Rare lobster coloring could technically be temporary

Sorry to keep bursting rare colorful lobster bubbles, but it's also possible for a lobster's coloring to be a temporary, fleeting condition. Murphy said the coloring of so-called rare lobsters can be caused by two different things: genetics and food.

The genetic route is permanent. It causes a lobster's shell to form differently than it's supposed to. A lobster shell has three layers. Typically, those layers are bonded by proteins. The rusty, brown color we're used to seeing on lobsters is those proteins coming together. If that bonding doesn't happen correctly, one color might not be present and another might show through more prominently. Hence the shell can take on another color. Lobsters molt as they grow, and if their coloring is related to genetics it'll stay that color no matter how many times they molt.
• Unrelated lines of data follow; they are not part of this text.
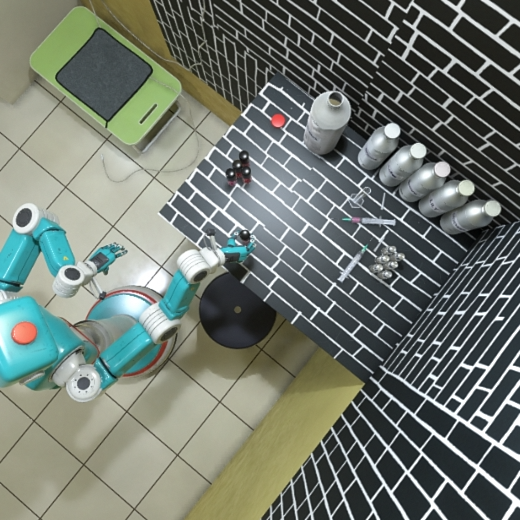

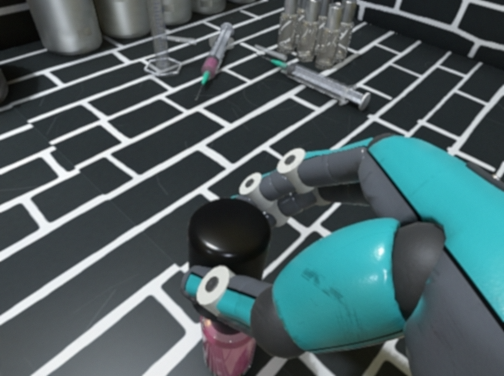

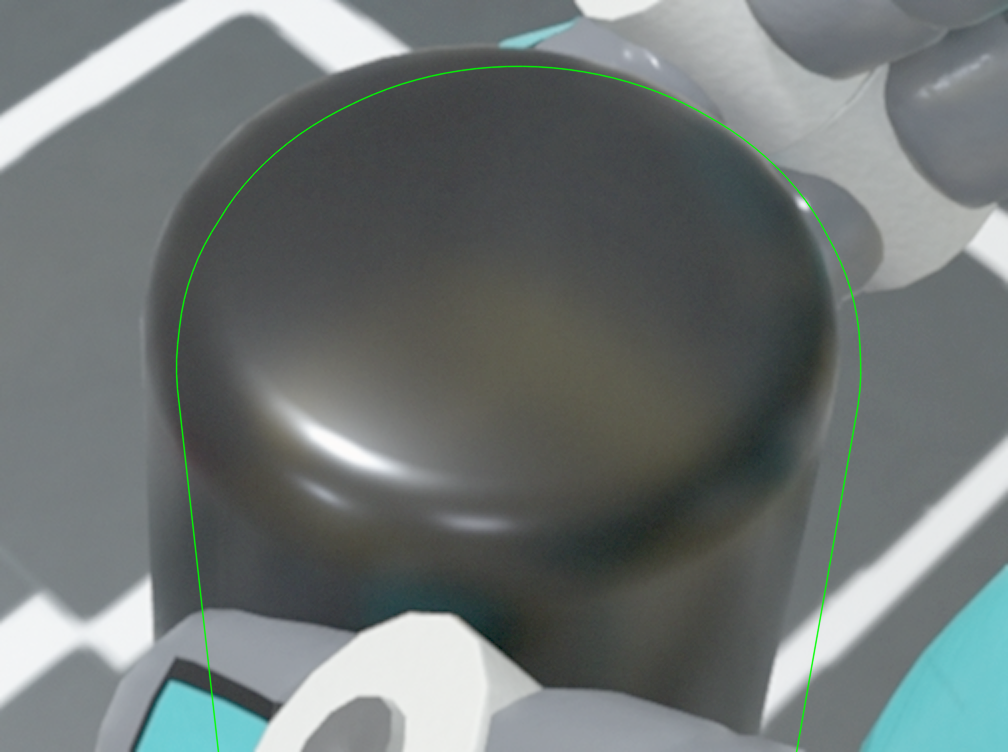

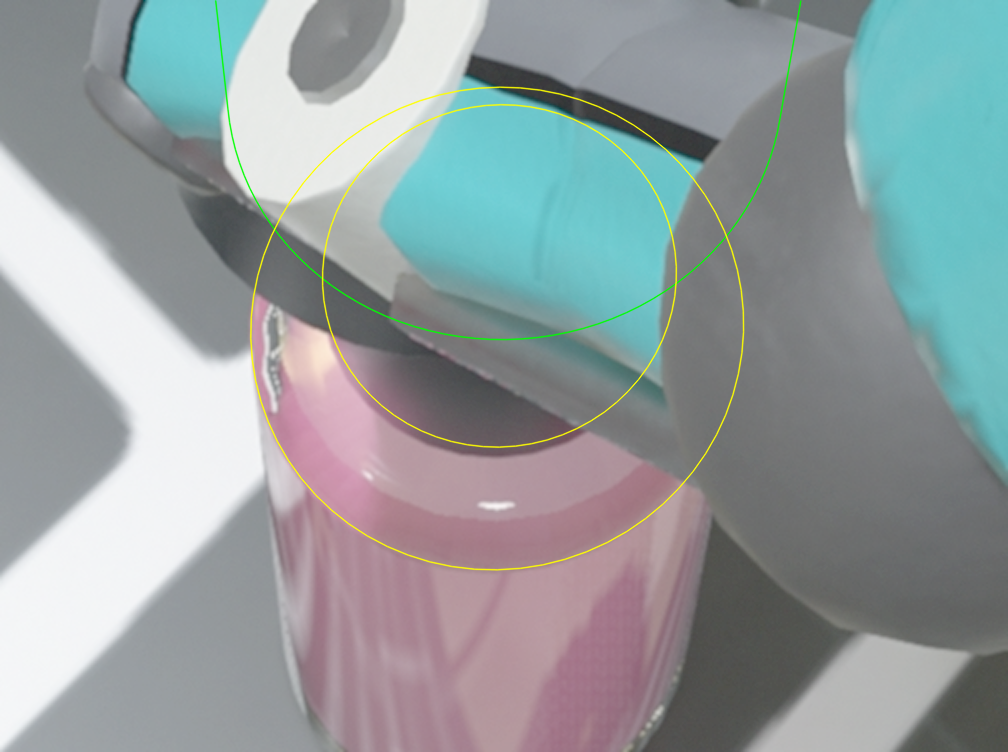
The other way a lobster's color can be affected is what it eats—and that can change. Murphy said if a lobster is fed foods with different proteins, it can actually change the color of their shell. Those one in a 100 million white lobsters? Murphy and his researchers used to create them at the aquarium by altering the food that was given to lobsters.

"Our lobster research team used to feed them homemade food that was missing proteins for color, so the lobsters we had were actually white," said Murphy. The researchers didn't do this to create rare lobsters; removing the lobsters' natural pigmentation made it easier for researchers to spot shell disease. "When the project was done, they'd have wild shrimp and fish again, and over time they'd molt and get their normal color back."
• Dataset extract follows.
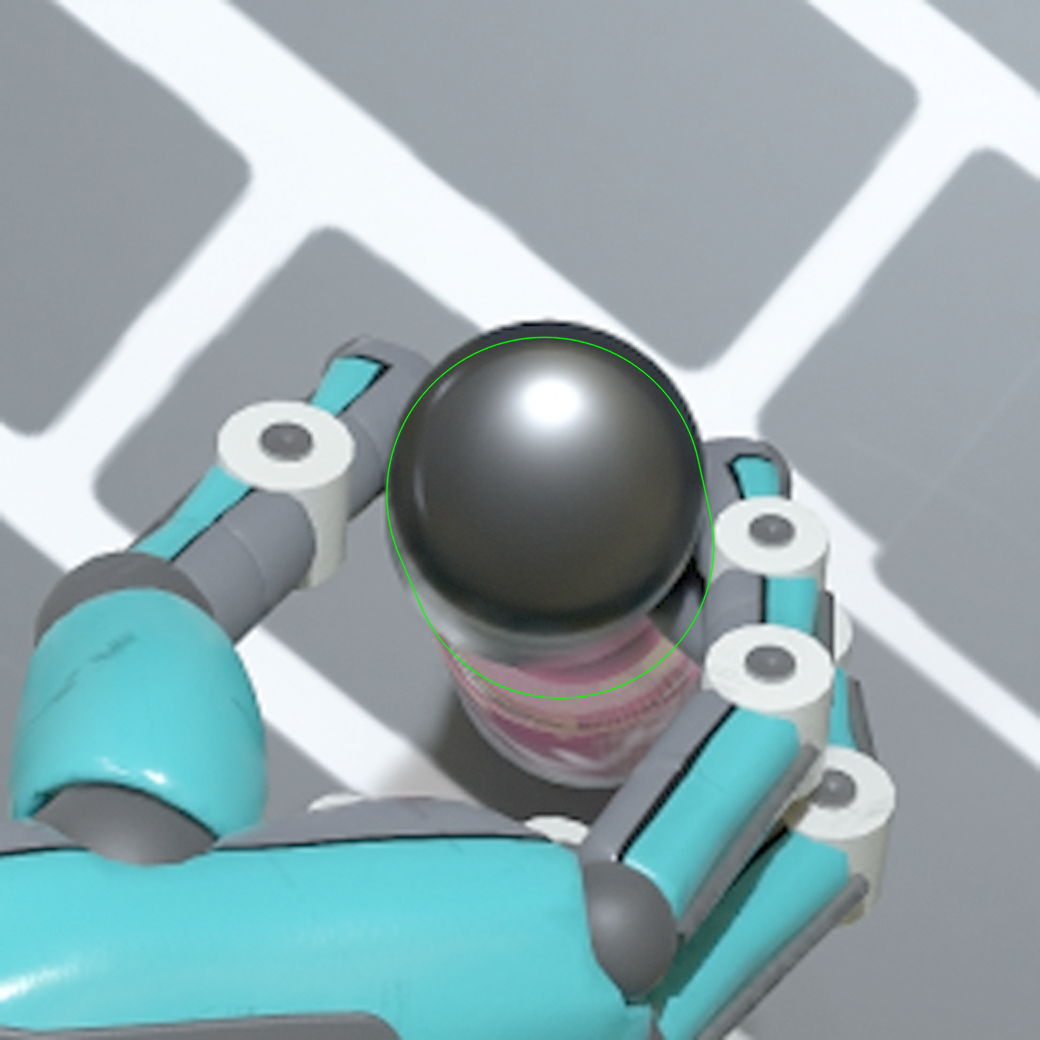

So, I asked Murphy: is it possible that a lobster could just be eating proteins that turned it orange, and then it would be donated to an aquarium, and, after being there a while and eating normal stuff, would turn the color of a normal lobster? Yes, though it's never happened to him personally. He said there's no way to tell by looking at a lobster whether its rare coloring is due to genetics or food, so when a new rare lobster comes in, the only thing to do is wait. "We get 'em in, we keep 'em, and we see what happens."

What makes rare lobsters so special, and can you eat them?

As for what's so special about odd-colored lobsters, Murphy said other than their color, not much. Inside, they're the same lobster as their rust-colored counterparts, and the behave just like normal lobsters, which includes peeing from their face. That fact has nothing to do with rarity, but I'm including it anyway because, as Murphy said, "Everyone likes a good pee story."

Murphy said there's no real rule governing whether or not rare lobsters could be eaten. "People can eat blue lobsters, if they want to have that rare opportunity to eat something that's one in two million," said Murphy. Rare lobsters being saved is more ceremonial and happens because of an unspoken thing among those who deal with lobsters: you save the special ones.

"People who find one find it really amazing and want to tell people about it and show people," he said. "I have 12 lobsters under my care right now, all different colors, all donated by local fisherman or grocery stores. People get it and think it's amazing and want to share it with the world."

Do they taste the same as normal lobsters? Murphy said as far as he knows, they would. Though, being that he works with lobsters all day, he feels a little funny about eating them. Sometimes he'll have lobster mac and cheese, he said, but seeing a full one on a plate gives him the creeps.

"To see one on the plate..." he trails off, like he isn't even sure how to put it. "I feel like they look at me weird when I come back to work. Like I have a guilty look about me."